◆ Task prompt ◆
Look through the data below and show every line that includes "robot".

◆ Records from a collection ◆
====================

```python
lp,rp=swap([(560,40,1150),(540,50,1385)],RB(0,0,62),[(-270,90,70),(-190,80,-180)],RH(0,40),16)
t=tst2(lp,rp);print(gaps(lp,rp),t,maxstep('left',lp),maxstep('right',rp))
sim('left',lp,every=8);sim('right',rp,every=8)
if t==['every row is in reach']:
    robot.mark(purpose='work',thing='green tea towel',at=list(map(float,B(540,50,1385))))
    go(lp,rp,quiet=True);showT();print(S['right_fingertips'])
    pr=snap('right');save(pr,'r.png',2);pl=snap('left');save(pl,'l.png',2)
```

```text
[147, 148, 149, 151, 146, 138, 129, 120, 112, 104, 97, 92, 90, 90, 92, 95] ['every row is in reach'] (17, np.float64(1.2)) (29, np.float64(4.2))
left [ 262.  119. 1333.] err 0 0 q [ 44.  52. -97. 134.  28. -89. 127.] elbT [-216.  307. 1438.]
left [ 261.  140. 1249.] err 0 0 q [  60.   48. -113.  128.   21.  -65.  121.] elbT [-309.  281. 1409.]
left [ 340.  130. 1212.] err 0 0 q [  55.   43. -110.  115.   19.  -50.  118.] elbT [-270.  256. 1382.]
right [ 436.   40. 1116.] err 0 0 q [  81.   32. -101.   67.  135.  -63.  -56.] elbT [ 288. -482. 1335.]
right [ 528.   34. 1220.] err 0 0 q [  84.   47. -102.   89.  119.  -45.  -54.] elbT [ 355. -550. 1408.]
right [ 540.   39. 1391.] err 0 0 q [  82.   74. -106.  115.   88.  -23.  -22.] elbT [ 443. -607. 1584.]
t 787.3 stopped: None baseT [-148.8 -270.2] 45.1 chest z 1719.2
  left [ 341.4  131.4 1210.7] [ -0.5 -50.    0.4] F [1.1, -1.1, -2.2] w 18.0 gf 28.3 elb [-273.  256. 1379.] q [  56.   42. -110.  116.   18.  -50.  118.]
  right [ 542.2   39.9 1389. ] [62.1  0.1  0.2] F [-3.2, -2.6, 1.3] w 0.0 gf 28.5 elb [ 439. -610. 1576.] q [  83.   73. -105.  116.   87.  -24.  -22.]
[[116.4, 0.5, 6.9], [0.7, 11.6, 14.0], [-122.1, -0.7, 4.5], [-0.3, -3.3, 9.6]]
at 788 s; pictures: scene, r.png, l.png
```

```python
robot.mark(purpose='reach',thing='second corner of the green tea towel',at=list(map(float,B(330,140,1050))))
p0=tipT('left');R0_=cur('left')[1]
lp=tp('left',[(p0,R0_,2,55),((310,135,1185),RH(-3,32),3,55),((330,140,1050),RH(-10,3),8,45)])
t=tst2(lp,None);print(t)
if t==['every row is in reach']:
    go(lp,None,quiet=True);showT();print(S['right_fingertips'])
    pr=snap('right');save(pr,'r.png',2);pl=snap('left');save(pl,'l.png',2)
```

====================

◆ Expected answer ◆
    robot.mark(purpose='work',thing='green tea towel',at=list(map(float,B(540,50,1385))))
robot.mark(purpose='reach',thing='second corner of the green tea towel',at=list(map(float,B(330,140,1050))))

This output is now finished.